I’ve had a few parents calling me in the past week about campers sneaking out of their cabins at night at other camps. Apparently it’s the cool thing to do at some camps. Which makes me sad.
I know what kids do when they sneak out to visit the opposite sex in the middle of the night – and it’s not debating world politics. There’s a fair bit of oral sex going on in that situation – for kids as young as 12 and 13. I find this horribly sad because kids aren’t ready for that, and in a situation where it’s common, there is enormous peer pressure to do it as a badge of coolness. I don’t agree with the premature sexualization of kids that occurs in our culture, and we don’t do that at Camp Arowhon.

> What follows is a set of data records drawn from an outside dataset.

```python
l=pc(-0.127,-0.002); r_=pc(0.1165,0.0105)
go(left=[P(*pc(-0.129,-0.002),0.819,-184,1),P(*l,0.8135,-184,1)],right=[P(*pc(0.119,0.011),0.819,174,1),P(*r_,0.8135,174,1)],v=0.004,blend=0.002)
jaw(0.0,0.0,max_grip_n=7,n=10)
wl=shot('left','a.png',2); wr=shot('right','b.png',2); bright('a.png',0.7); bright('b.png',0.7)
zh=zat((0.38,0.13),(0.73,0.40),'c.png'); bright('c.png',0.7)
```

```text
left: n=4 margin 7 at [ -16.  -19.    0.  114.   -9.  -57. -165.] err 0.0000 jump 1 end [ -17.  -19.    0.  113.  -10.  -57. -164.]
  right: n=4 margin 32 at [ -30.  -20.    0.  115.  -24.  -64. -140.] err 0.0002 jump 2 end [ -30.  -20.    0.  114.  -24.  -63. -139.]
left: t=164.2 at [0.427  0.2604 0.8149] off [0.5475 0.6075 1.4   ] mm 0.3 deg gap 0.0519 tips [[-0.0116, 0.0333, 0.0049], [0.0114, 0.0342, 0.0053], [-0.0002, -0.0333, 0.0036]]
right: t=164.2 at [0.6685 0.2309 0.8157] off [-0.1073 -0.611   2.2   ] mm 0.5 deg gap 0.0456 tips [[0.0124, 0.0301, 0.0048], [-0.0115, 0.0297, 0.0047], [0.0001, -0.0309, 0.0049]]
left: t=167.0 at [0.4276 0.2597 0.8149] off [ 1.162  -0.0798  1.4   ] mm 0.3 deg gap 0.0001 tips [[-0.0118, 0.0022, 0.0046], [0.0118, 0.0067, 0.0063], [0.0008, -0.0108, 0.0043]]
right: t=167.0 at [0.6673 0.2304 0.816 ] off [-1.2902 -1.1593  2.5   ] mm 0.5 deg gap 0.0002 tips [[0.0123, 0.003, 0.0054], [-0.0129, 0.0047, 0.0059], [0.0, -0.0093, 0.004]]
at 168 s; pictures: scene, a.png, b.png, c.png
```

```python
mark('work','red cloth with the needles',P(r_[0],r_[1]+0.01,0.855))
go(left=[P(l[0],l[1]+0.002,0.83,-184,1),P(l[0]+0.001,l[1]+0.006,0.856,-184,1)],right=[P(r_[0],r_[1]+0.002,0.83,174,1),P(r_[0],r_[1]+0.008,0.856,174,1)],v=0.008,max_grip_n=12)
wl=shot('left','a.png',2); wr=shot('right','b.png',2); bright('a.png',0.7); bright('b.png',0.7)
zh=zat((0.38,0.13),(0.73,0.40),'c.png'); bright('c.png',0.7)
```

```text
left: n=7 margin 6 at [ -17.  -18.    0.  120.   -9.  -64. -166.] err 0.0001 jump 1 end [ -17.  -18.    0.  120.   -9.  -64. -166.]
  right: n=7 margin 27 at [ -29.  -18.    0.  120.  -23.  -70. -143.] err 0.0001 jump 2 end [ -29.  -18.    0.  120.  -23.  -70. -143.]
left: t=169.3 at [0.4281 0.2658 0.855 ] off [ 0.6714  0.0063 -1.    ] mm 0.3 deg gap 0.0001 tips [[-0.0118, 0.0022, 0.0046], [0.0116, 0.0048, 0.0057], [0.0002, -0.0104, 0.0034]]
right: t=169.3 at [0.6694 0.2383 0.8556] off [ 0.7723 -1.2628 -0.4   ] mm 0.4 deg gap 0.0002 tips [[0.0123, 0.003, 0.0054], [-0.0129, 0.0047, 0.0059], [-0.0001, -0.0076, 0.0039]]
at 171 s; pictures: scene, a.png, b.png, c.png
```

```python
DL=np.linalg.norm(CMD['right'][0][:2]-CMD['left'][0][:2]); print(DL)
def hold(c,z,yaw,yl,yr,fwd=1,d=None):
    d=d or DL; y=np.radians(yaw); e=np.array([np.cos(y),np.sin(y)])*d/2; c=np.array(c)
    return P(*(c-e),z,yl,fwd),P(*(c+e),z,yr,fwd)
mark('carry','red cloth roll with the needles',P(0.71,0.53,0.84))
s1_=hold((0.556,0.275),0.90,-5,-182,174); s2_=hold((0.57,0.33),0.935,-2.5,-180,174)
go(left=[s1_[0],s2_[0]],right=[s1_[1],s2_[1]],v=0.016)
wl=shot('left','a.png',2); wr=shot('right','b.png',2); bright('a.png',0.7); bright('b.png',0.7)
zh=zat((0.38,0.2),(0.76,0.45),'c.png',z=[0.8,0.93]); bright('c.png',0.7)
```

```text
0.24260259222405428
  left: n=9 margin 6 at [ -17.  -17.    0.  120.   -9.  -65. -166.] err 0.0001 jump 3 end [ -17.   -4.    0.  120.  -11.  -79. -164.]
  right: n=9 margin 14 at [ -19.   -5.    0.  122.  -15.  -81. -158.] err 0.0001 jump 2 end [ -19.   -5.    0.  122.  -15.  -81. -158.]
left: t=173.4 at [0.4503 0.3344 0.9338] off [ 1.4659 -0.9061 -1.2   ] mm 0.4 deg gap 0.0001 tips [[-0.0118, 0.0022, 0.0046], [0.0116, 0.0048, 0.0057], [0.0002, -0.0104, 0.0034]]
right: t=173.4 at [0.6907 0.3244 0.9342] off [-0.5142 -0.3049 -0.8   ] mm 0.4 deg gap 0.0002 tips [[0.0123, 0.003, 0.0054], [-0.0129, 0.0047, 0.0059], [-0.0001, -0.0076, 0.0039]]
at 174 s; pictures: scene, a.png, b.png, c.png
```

Actively preventing campers from sneaking out at night is part of what we do – We use regular night patrols (by senior people) and severe consequences to get kids to not sneak out. But I think that, as important as the rules and our commitment to their enforcement is the culture that we consciously create.
When girls (and female staff) come to dinner every night wearing makeup and sexy clothes and with their hair straightened, there’s powerful messaging – to everyone at camp – that girls are here to get the boys’ sexual attention. This puts sex on the agenda front row centre, and sneaking out is the next logical step.
At Arowhon we have a very simple rule about that: No primping. That means no female (including staff) is allowed to wear makeup or provocative clothing or to straighten their hair. If a girl comes to dinner wearing mascara and with cleavage showing, we send her back to her cabin to wash her face and put on a shirt. Female staff who want to primp for day off aren’t allowed to do so and then parade around camp. They primp and they leave camp right away. Because we don’t want to role modeling primping, it wouldn’t work for the campers to see their staff with makeup on etc.
It was almost 15 years ago that we both actively stopped the sneaking out, and made the no-primping rule. And how that changed our camp! It almost seemed that the teens at camp let out a collective sigh of relief! They still get interested in each other, but in a much less intense way, and with no pressure to act on it in ways they’re not ready for yet. The girls and boys make better friends with each other now.
Since they stopped primping, our Senior Girls have learned to be kids again. They don silly costumes, they play crazy games, they support each other through thick and thin. They just seem more…. relaxed.